Nov 27

If you’re like us you have a slew of different ad campaigns running at any given time- newsletters, pay-per-click, stumbleupon, download directories, sponsored banner ads, auto-responders, etc. Tracking conversions means being able to identify the visitors to your site who ultimately complete the desired action and know which avenue brought them to you (and it’s useless to experiment across ad channels if you don’t track which ones are working). You can roll your own home-grown mechanism to track conversions but if you have a Google Adwords account, you already have access to their cross-channel conversion tracking system which will do this for you. Here’s how you can take advantage of it:

  1. Signup for an adwords account if you don’t have one already.
  2. You’ll need to add the conversion tracking code snippet to the thank you page on your site that the visitor sees when he/she completes the intended action on your site. Follow the instructions here to set it up.
  3. Next you’ll create a new cross channel tracking campaign for one of your ad channels- let’s do it for your newsletter first. What may be confusing is that even though we’re in your adwords account, adwords could be one channel you can use this to track all your ad initiatives). Follow their 3-step wizard for specifying the details of this newsletter-specific campaign and get the landing page code and the tracking URL.
  4. Put the landing page code snippet in your header or footer so it’s on every page of your site (you only need to do this once and it works across all channels that you track).
  5. Lastly, look at the newsletter-specific tracking URL and grab just the part that says:
    ?gad=xxxxxxxxxxxx” and append that to any links coming from your newsletter.
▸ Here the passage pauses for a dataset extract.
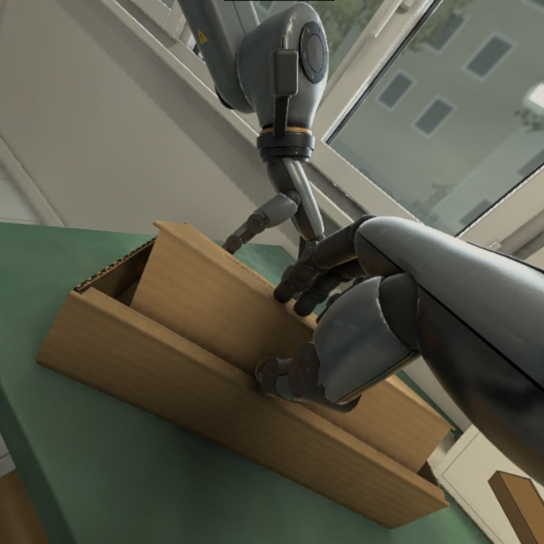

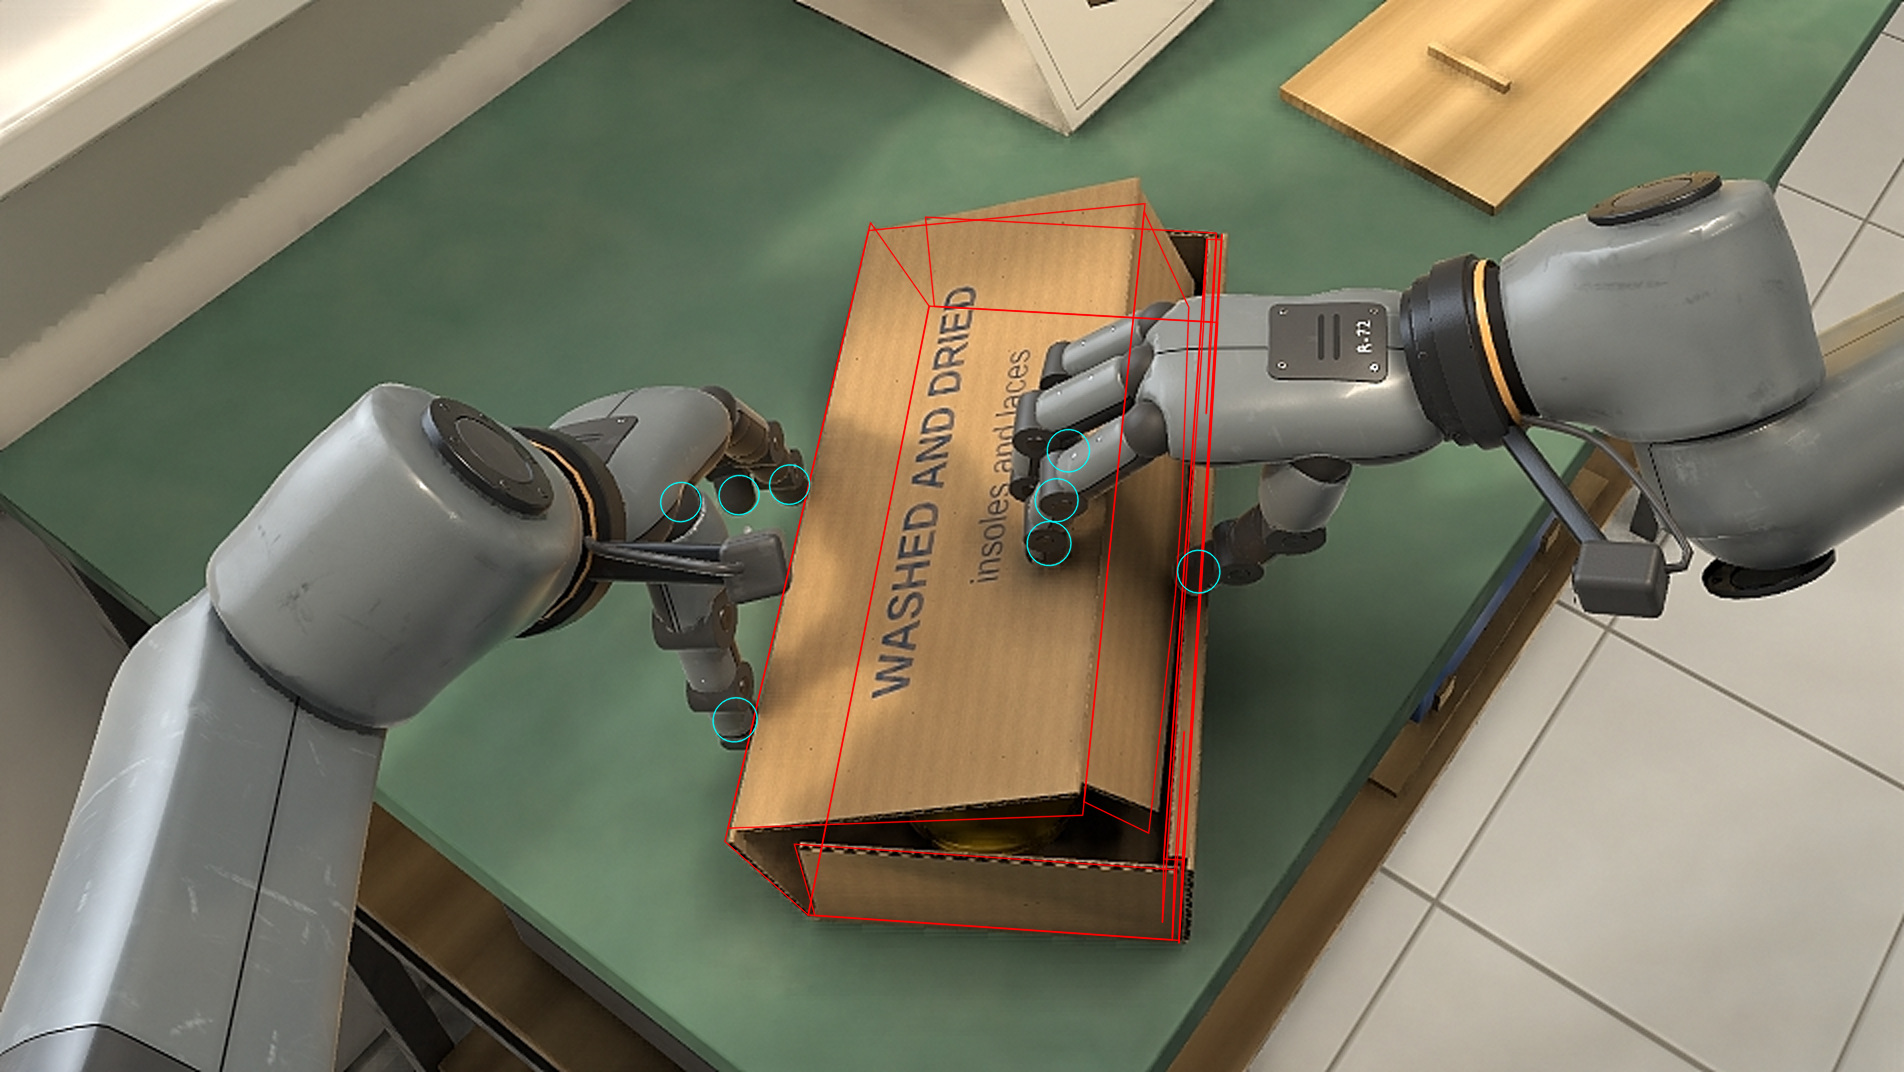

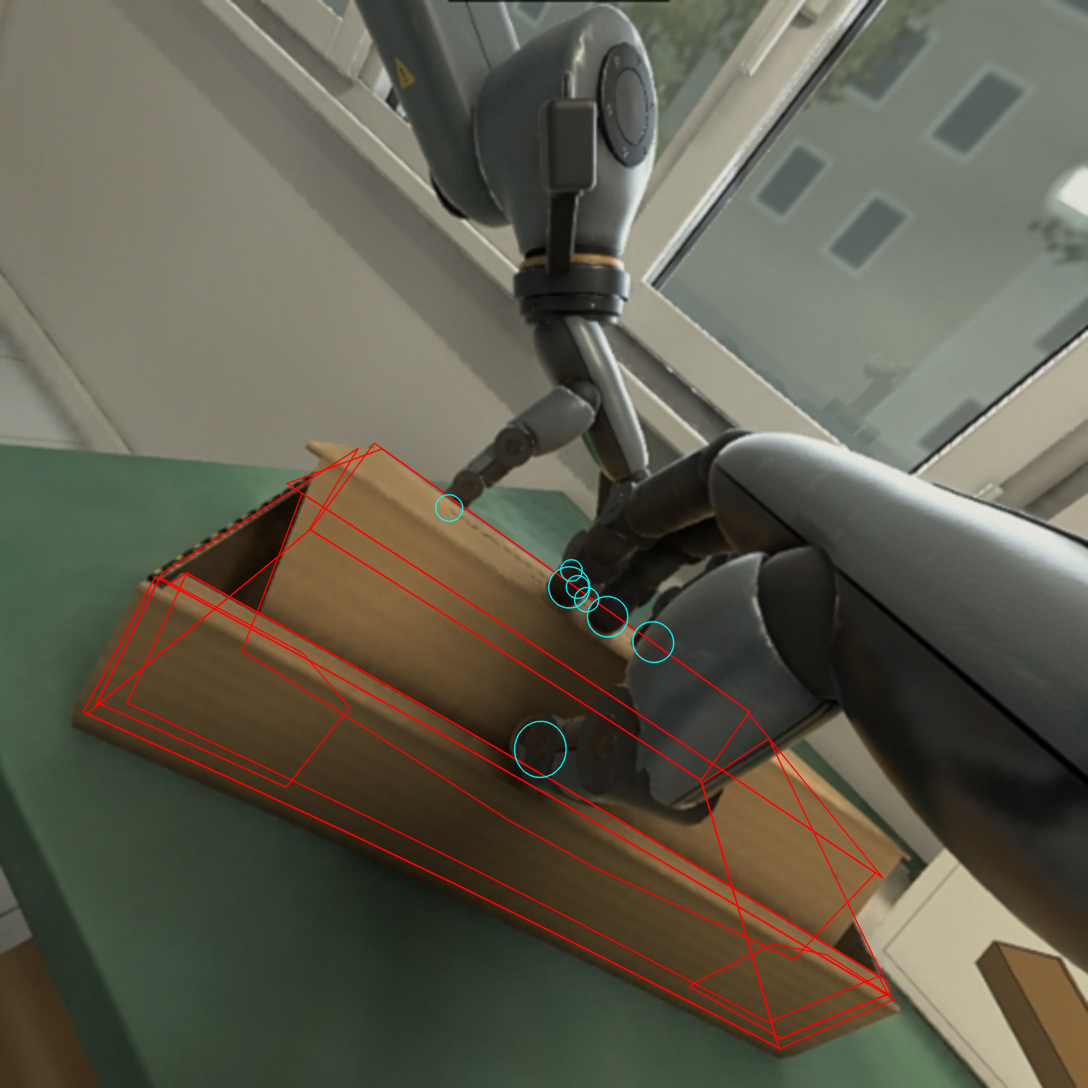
Rinse and repeat for each ad campaign you have running so that they all get a unique tracking URL.

You’re now collecting data on how each campaign is doing and you’ll know exactly which ones are performing well and which ones suck. You can see from our data below that we have a spread of 0% – 38% effectiveness depending on the particular channel – that’s critical info to know if you’re spending thousands on ads! Minor improvements in conversion can translate to huge savings in adspend as I explained here. Happy conversion tracking!


5 Responses to “Using cross-channel conversion tracking to understand your advertising”

  1. techguy says:

    What did you consider a conversion? Was it a purchase or just a request for information?

  2. sean says:

    this is what’s confusing- for the cross-channel tracking a conversion constitutes a download. For the adwords conversion tracking (which is under the adwords tab) a conversion is an actual sale.


  3. Aris says:

    Hi, I tried the adwords cross-channel. I see that you are mentioning that the “landing page” code should be present in ALL website pages (through header or footer for example). Isn’t this unnecessary? Or maybe wrong, as it will consider all pages as “landing” pages?


  4. sean says:

    that tracking code needs to be present on any pages you link to where you want to test conversion. If it’s only one page, you can of course manually insert it in the body of that page. I put it in the footer so I don’t need to remember to do it for multiple products and that seems to have worked well.


  5. Matt says:

    Is cross-channel tracking necessary if you’re tagging your links in google analytics? Is messing with conversion codes at all necessary?

    Just wondering since we finally dove into using GA for our clients when we previously just used Google’s Adwords conversion tracking.

    Are there benefits to doing both?